鐘茴捏著自己的小鼻子,嫌棄地看著他,“口臭喂!”
邵南洲:“……”這丫頭片子,一天說話不膈應他是不是就不高興?
晚餐結束的時候,差不多就已經七八點了,但是這是週六啊,明天又沒有課,十六七歲的少年郎哪裡會就這麼安分地這麼早回家。也不知道是誰先提出來去唱歌的,得到了大家的一致認可,一群人就呼啦啦地朝著ktv奔去了。
鐘茴稍稍落後了一點,她晚上可不喜歡在大街上晃悠,這個時間點,她想要回家了。邵南洲不知道什麼時候已經走到了她身邊,嗓門嘹亮的很,“小學生,怎麼了?走快點啊!”說著,他就已經伸手抓住了鐘茴後頸的衣領,想要提著人走了。
鐘茴:“……”她的一張小臉已經羞憤地要死,長得高了不起哦?上面的空氣可不一定好!“放手你!”被像是一隻小雞一樣被人抓起來,鐘茴快要炸毛了。
這好像是她今晚露出的最讓邵南洲感興趣的表情了,後者非但沒有放開她,甚至都還抓著她的衣領,讓鐘茴懸空了……懸空了……
鐘茴看著自己都已經離地的腳尖,尖叫一聲,張牙舞爪地就要朝著邵南洲的那張臉上面招呼去。
不過,下一刻,她的手都還沒有接觸到那拎著她的人的臉,她就突然一下覺得重心下降,然後腳踩在了地面上……
這時候她的雙手也被邵南洲給截獲了,後者眼裡帶著戲謔的笑意,“怎麼,想要摸我臉?”
鐘茴氣得氣血翻滾,恨得不現在吐血,可邵南洲跟她都還沒完沒了地想要嘮嗑,“大爺的臉是那麼好摸的嗎?這輩子,這世上就只有兩個女人能摸我的臉……”
又來!鐘茴沒好氣地看了他一眼,知道這人等會兒嘴裡又要說些讓她不知所措的話,幹脆她就先一步攔截了他,“知道!醫院的女護士和女的入殮師!”
邵南洲一愣,鐘茴逮住了這個空隙,朝著他的小腿就是一踢,然後一溜煙就從他的手裡掙脫開了。
她小跑地逃離了邵南洲的掌控範圍,走到了沈岑身邊,聲音不自覺就帶上了幾分愉悅,“沈岑,我先回去了,就不去唱歌了,時間太晚了。

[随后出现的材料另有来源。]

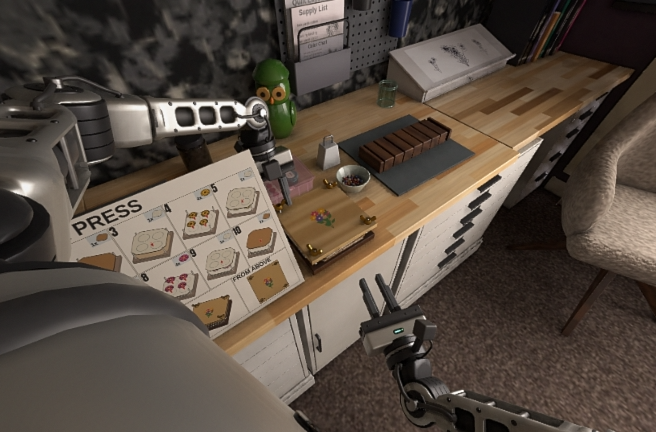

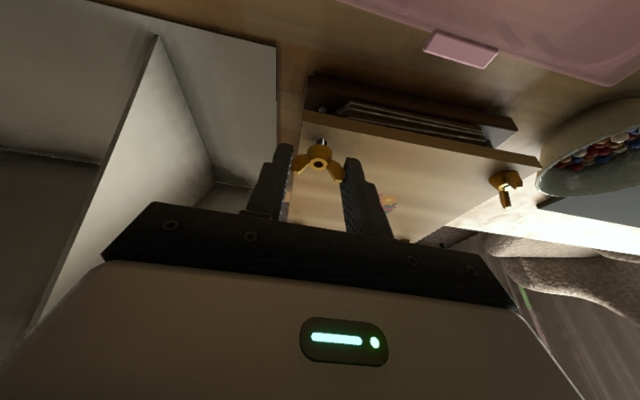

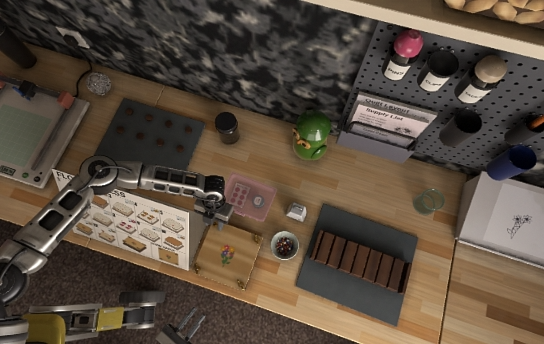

”她的門禁她可還沒忘。
沈岑看了眼時間,“還早啊!你一個人回去那我多不放心啊,先去玩一會兒,我等會兒送你回家!”女魔王一錘定音,鐘茴無力反駁。沈岑都已經伸手搭上了她的肩頭,攬著她朝著前走。
顧長青被女友嫌棄,落後一步,正好就跟後面的邵南洲走在了一起塊兒。
“喜歡?”顧長青話不多,不過每一句都很有分量。
邵南洲大步走著,“你想什麼?”
顧長青聳肩,“戀愛中的男人分為兩種,一種是看好了就去拿下的,還有一種你知道是什麼樣子的嗎?”

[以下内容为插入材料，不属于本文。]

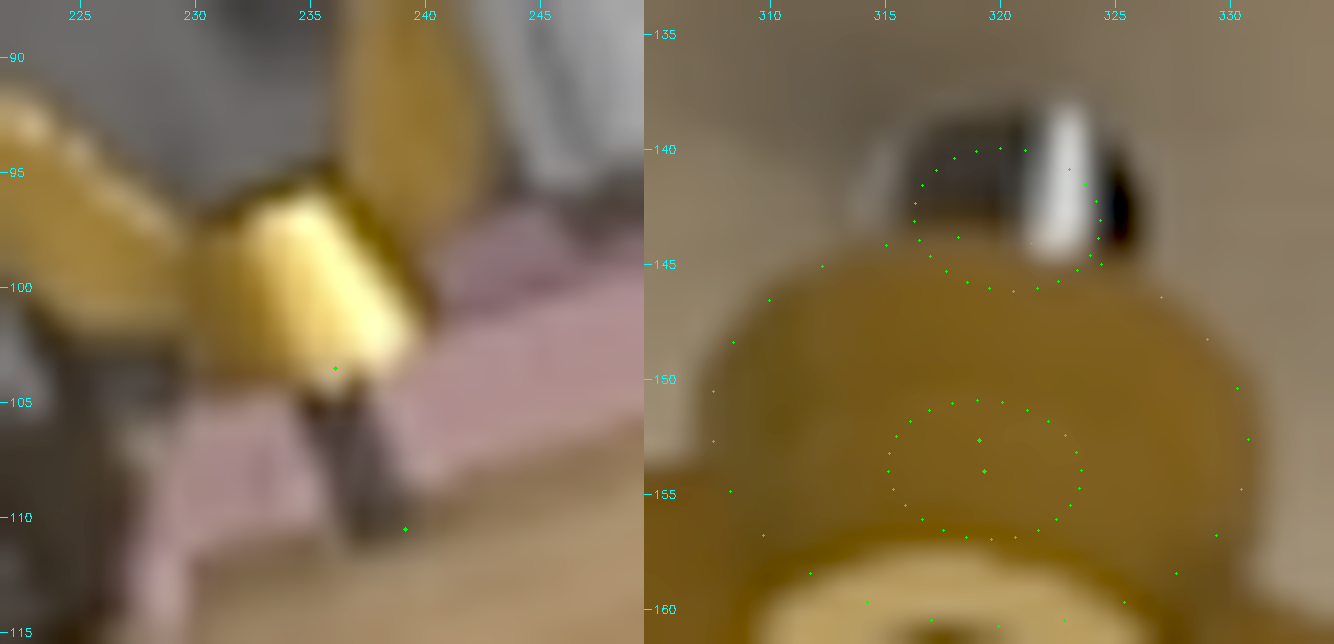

邵南洲睨了他一眼,表示不想說話。可是今晚上,顧長青的話就是變得格外的多,邵南洲擺明瞭不想聽,可他偏偏還就要在他面前說,“還有一種就是小學生心理,喜歡別人不說,還一個勁兒地想要去招惹。非要把人惹哭了才高興,事後總會要後悔的!”
“顧長青,你吃錯藥了?”邵南洲皺著眉,有些煩躁地開口。
顧長青也沒生氣,呵呵地笑了一聲,伸手拍了拍老友的肩頭,沒再說話。
到了ktv的時候,鐘茴就挨著沈岑坐下了。她從來都沒有來過這種地方,心裡都還有些忐忑。剛才她看見進出一個包間的都是濃妝豔抹的穿著暴露的年輕女子,還有好些帶著閃亮的耳釘的男子。她看著心裡都很抵觸,如果可以的話,她現在就想要回家。
邵南洲和顧長青是後面進來的,不知道是不是因為路上顧長青的那番話還是別的什麼原因,進門邵南洲就看見了鐘茴坐在最裡面的位置,他幹脆就坐在了距離門口最近的地方,模樣有些懶散,就連是目光,都帶著散漫和隨性,好像沒什麼能夠讓他留意的一樣。
顧長青踢了踢他的腿,伸手指了指沈岑身邊的位置,邵南洲不耐煩地回踢了他一腳,“滾滾滾!”
顧長青臉上帶著幾分別有深意的笑,倒是什麼都沒說,就朝著自己女友的方向走去了。陳海倫見狀,都還有些不放心問了兩句,顧長青指了指鐘茴,陳海倫頓時就明白了。
兩人相視一笑,心照不宣。
在沈岑這頭,沈岑都還拿著選單問鐘茴想要喝什麼,身邊就有人起鬨,“沈姐一個人都能幹一箱啤酒!所以給我們來十箱!”
“滾遠點你!”沈岑笑著回罵,“要你們多嘴!”說完後又轉頭看著鐘茴,介紹道:“要不要來點椰汁?酒什麼的你就不要喝了,萬一把你灌醉了那就麻煩了。”
鐘茴抿嘴一笑,她也沒想要喝酒啊!她依著沈岑的建議點了一瓶椰汁,然後又小聲對著後者說:“哎,未成年人不能喝酒的……”
沈岑一愣,隨後大笑出聲,她勾著鐘茴的後頸,朝著她臉上就是吧唧一口,聲音聽上去愉悅極了,“小茴,你怎麼這麼可愛!”
不過,被勸導的“沈姐”並沒有聽鐘茴的,還是照舊叫了一箱子的啤酒上來。
鐘茴坐在角落裡,抱著她“獨樹一幟”的椰汁,小口小口斯文地喝著。